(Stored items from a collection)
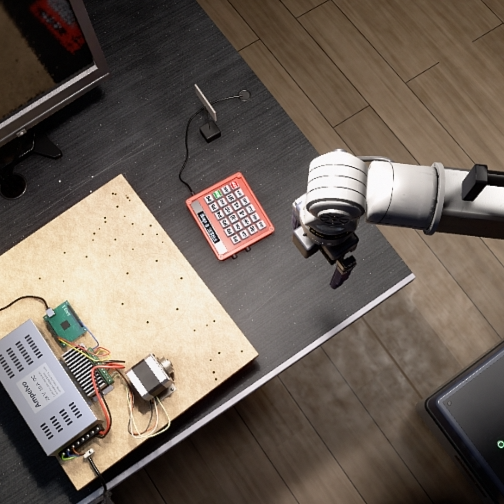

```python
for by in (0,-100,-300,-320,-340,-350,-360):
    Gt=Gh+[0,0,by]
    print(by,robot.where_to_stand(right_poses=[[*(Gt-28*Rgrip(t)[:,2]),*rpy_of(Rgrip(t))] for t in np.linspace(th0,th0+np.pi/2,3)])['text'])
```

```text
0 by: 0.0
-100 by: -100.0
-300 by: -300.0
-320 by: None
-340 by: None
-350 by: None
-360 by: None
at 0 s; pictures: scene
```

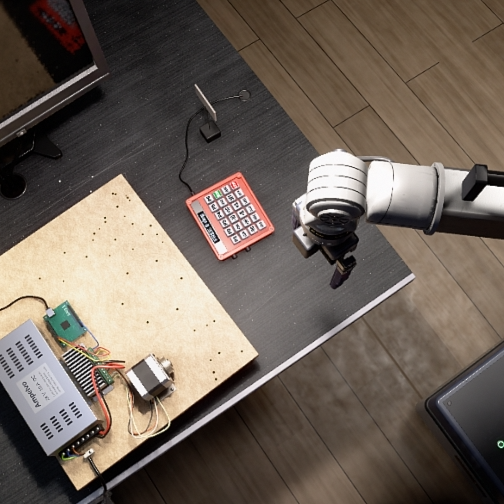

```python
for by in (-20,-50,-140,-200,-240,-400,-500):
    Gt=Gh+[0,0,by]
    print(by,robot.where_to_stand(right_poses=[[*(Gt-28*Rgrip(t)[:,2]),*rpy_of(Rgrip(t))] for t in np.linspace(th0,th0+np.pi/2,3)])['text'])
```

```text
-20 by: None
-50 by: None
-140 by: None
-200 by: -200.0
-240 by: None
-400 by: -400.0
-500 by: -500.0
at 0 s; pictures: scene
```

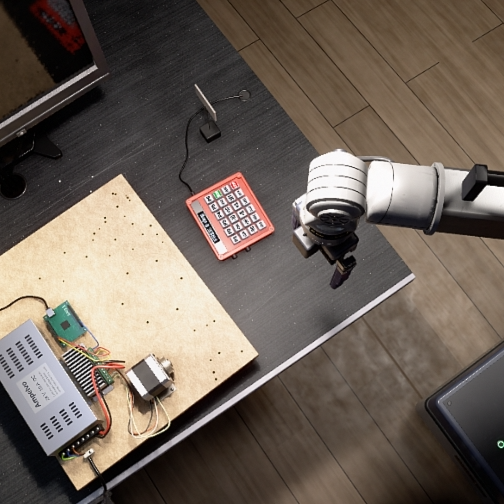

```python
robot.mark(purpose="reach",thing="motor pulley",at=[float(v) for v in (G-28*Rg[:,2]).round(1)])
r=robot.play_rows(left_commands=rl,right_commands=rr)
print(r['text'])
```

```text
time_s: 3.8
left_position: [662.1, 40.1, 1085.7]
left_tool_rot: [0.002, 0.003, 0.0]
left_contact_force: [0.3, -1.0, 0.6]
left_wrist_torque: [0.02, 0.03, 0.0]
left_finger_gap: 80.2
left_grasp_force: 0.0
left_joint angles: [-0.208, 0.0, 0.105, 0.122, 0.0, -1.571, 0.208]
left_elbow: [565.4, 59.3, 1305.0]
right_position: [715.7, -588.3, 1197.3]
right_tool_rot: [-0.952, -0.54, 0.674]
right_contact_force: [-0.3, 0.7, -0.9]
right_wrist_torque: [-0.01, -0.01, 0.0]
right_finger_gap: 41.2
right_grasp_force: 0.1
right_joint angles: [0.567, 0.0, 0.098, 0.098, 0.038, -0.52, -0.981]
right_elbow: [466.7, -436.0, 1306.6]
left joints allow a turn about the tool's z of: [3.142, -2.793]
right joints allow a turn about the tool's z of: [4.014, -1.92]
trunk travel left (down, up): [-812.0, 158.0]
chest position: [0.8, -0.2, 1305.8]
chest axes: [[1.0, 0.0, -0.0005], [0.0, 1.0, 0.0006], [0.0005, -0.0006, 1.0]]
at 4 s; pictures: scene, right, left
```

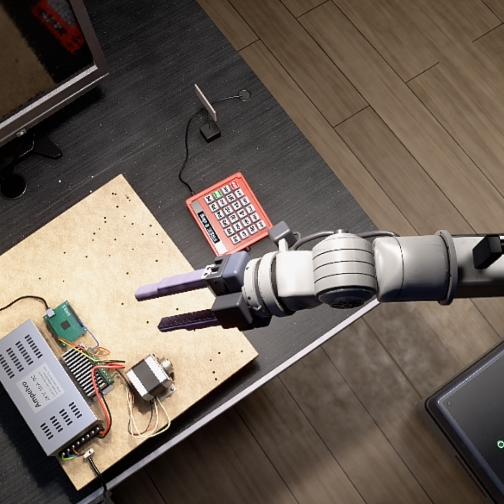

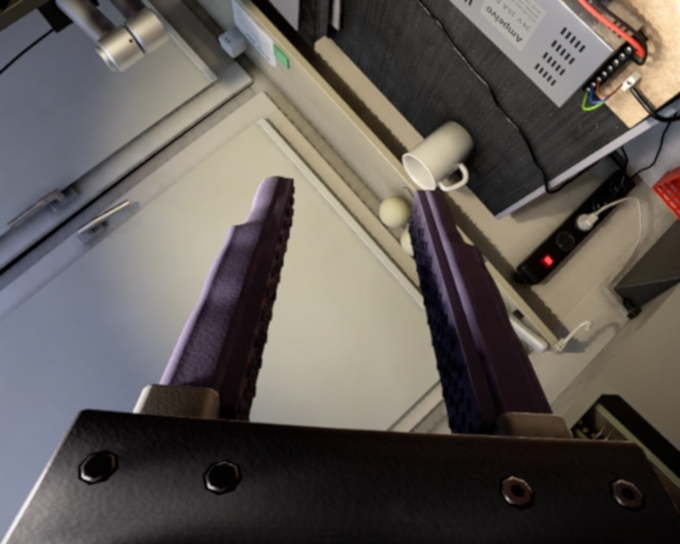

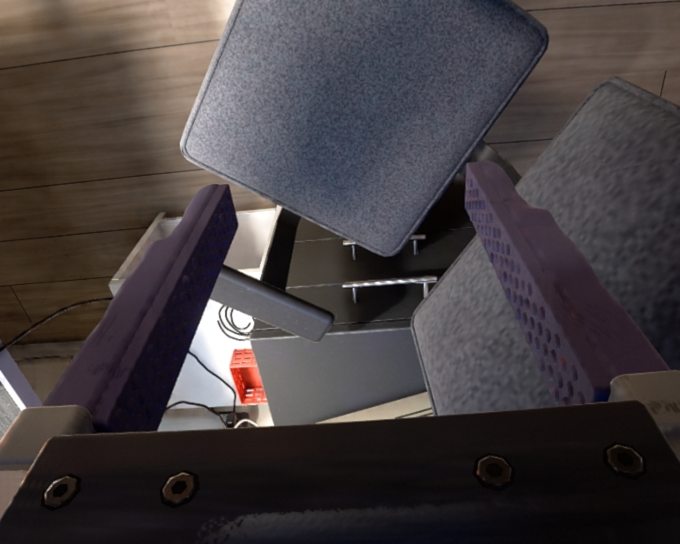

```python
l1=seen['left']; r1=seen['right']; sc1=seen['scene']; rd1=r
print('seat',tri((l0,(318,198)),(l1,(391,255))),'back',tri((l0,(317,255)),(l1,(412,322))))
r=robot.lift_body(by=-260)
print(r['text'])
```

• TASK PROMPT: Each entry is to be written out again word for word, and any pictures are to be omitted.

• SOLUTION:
```python
for by in (0,-100,-300,-320,-340,-350,-360):
    Gt=Gh+[0,0,by]
    print(by,robot.where_to_stand(right_poses=[[*(Gt-28*Rgrip(t)[:,2]),*rpy_of(Rgrip(t))] for t in np.linspace(th0,th0+np.pi/2,3)])['text'])
```

```text
0 by: 0.0
-100 by: -100.0
-300 by: -300.0
-320 by: None
-340 by: None
-350 by: None
-360 by: None
at 0 s; pictures: scene
```


```python
for by in (-20,-50,-140,-200,-240,-400,-500):
    Gt=Gh+[0,0,by]
    print(by,robot.where_to_stand(right_poses=[[*(Gt-28*Rgrip(t)[:,2]),*rpy_of(Rgrip(t))] for t in np.linspace(th0,th0+np.pi/2,3)])['text'])
```

```text
-20 by: None
-50 by: None
-140 by: None
-200 by: -200.0
-240 by: None
-400 by: -400.0
-500 by: -500.0
at 0 s; pictures: scene
```


```python
robot.mark(purpose="reach",thing="motor pulley",at=[float(v) for v in (G-28*Rg[:,2]).round(1)])
r=robot.play_rows(left_commands=rl,right_commands=rr)
print(r['text'])
```

```text
time_s: 3.8
left_position: [662.1, 40.1, 1085.7]
left_tool_rot: [0.002, 0.003, 0.0]
left_contact_force: [0.3, -1.0, 0.6]
left_wrist_torque: [0.02, 0.03, 0.0]
left_finger_gap: 80.2
left_grasp_force: 0.0
left_joint angles: [-0.208, 0.0, 0.105, 0.122, 0.0, -1.571, 0.208]
left_elbow: [565.4, 59.3, 1305.0]
right_position: [715.7, -588.3, 1197.3]
right_tool_rot: [-0.952, -0.54, 0.674]
right_contact_force: [-0.3, 0.7, -0.9]
right_wrist_torque: [-0.01, -0.01, 0.0]
right_finger_gap: 41.2
right_grasp_force: 0.1
right_joint angles: [0.567, 0.0, 0.098, 0.098, 0.038, -0.52, -0.981]
right_elbow: [466.7, -436.0, 1306.6]
left joints allow a turn about the tool's z of: [3.142, -2.793]
right joints allow a turn about the tool's z of: [4.014, -1.92]
trunk travel left (down, up): [-812.0, 158.0]
chest position: [0.8, -0.2, 1305.8]
chest axes: [[1.0, 0.0, -0.0005], [0.0, 1.0, 0.0006], [0.0005, -0.0006, 1.0]]
at 4 s; pictures: scene, right, left
```




```python
l1=seen['left']; r1=seen['right']; sc1=seen['scene']; rd1=r
print('seat',tri((l0,(318,198)),(l1,(391,255))),'back',tri((l0,(317,255)),(l1,(412,322))))
r=robot.lift_body(by=-260)
print(r['text'])
```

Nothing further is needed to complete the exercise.